Distance of the first minimum from the centre of the screen can be denoted as:

$x=2.5 \mathrm{~nm}=2.5 \times 10^{-3} \mathrm{~m}$

It is related to the order of minima as:

$n \lambda=x \frac{d}{D}$

$\mathrm{d}=\frac{\mathrm{n} \lambda \mathrm{D}}{x}$

$=\frac{1 \times 500 \times 10^{-9} \times 1}{2.5 \times 10^{-3}}=2 \times 10^{-4} \mathrm{~m}=0.2 \mathrm{~mm}$

Therefore, the width of the slits is $0.2 \mathrm{~mm}$.

Question 20. Answer the following questions:

(a) When a low flying aircraft passes overhead, we sometimes notice a slight shaking of the picture on our TV screen. Suggest a possible explanation.

(b) As you have learnt in the text, the principle of linear superposition of wave displacement is basic to understanding intensity distributions in diffraction and interference patterns. What is the justification of this principle?

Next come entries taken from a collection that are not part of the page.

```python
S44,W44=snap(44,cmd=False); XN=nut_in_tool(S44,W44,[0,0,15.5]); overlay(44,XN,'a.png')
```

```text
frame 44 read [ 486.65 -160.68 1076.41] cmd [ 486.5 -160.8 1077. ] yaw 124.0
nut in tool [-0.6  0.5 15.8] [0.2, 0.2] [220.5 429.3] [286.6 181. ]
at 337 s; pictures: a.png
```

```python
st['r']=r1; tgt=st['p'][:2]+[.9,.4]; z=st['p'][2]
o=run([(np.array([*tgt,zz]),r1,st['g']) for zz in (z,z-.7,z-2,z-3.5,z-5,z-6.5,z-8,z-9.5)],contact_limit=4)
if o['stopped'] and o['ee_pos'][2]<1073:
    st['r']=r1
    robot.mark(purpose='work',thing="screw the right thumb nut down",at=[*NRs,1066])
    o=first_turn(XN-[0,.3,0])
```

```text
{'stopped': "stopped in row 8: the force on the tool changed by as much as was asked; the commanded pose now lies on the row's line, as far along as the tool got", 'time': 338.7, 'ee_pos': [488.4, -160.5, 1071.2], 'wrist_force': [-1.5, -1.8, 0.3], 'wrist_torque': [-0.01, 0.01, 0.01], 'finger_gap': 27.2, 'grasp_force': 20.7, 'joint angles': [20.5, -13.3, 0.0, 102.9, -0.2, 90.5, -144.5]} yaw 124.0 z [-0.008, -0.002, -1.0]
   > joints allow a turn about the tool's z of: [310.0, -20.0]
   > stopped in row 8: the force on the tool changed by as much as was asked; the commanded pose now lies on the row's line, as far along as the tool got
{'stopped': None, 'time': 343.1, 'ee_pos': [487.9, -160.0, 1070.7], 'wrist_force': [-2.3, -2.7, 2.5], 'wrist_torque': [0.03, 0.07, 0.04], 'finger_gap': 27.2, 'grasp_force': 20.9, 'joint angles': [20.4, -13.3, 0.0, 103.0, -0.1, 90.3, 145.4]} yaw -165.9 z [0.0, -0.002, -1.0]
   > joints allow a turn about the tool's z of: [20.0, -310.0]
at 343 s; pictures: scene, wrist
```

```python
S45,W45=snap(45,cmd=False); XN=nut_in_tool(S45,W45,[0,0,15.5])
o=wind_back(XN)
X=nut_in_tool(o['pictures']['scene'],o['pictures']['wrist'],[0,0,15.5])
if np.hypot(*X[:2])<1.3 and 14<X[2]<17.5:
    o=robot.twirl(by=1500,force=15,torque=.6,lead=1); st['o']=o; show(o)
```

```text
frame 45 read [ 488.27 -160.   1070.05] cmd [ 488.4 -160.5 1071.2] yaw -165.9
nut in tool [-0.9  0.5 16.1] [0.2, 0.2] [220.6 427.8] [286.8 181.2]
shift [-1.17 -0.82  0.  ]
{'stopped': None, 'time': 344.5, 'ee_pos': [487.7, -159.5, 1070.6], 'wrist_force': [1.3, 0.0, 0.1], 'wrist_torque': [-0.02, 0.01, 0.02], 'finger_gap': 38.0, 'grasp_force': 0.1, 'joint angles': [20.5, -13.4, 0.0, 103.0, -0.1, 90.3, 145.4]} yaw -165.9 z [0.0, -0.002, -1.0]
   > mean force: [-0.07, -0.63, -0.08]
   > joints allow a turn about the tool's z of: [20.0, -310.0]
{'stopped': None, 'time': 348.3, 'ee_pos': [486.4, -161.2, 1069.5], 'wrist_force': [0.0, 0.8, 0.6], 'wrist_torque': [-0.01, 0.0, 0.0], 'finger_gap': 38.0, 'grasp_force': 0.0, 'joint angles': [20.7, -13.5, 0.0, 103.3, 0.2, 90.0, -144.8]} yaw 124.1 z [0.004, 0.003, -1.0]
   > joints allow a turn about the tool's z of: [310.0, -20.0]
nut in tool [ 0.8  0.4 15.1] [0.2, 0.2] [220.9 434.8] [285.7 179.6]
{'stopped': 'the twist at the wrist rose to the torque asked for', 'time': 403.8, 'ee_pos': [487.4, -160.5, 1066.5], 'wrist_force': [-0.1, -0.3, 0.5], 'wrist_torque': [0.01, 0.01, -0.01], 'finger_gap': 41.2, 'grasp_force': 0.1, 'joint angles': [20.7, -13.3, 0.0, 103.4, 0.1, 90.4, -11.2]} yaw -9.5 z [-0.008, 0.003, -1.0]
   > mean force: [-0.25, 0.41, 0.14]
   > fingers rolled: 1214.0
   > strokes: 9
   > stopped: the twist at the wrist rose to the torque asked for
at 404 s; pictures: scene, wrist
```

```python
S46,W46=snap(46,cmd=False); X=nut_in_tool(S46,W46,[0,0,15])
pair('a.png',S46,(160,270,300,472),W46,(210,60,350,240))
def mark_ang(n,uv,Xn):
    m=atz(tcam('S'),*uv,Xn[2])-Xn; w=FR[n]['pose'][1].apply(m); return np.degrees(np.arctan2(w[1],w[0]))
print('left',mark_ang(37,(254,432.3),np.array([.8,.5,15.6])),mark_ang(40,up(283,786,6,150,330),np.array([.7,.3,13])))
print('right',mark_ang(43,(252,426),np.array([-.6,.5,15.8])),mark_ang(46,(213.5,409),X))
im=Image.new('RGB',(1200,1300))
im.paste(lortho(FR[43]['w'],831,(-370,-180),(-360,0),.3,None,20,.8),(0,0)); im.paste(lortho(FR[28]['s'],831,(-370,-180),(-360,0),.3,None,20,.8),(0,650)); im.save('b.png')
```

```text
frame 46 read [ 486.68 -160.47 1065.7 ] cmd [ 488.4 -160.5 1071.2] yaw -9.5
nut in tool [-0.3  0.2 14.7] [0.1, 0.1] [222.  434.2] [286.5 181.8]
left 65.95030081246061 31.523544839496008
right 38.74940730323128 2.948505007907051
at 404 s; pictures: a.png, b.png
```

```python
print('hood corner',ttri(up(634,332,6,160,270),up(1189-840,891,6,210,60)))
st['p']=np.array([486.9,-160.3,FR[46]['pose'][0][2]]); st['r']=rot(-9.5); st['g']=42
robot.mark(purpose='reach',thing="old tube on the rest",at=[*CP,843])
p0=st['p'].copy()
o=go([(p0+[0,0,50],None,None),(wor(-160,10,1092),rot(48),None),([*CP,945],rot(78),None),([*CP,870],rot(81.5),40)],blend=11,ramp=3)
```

Solution: (a) Weak radar signals sent by a low flying aircraft can Interfere with the TV signals received by the antenna. As a result, the TV signals may get distorted. Hence, when a low flying aircraft passes overhead, we sometimes notice a slight shaking of the picture on our TV screen.

(b) The principle of linear superposition of wave displacement is essential to our understanding of intensity distributions and interference patterns. This is because superposition follows from the linear character of a differential equation that governs wave motion. If $y_{1}$ and $y_{2}$ are the solutions of the second order wave equation, then an linear combination of $y_{1}$ and $y_{2}$ will also be the solution of the wave equation.

Question 21. In deriving the single slit diffraction pattern, it was stated that the intensity is zero at angles of $n \frac{\lambda}{a}$. Justify this by suitably dividing the slit to bring out the cancellation.

Solution: Consider that a single slit of width $\mathrm{d}$ is divided into $\mathrm{n}$ smaller slits.

$\therefore$ Width of each slit, $d^{\prime}=\frac{d}{n}$

Angle of diffraction is giving by the relation,

$\theta=\frac{\frac{d}{d} \lambda}{d}=\frac{\lambda}{d}$

Each of this infinitesimally small slit sends zero intensity in direction $\theta$. Hence, the combination of these slits will give zero intensity.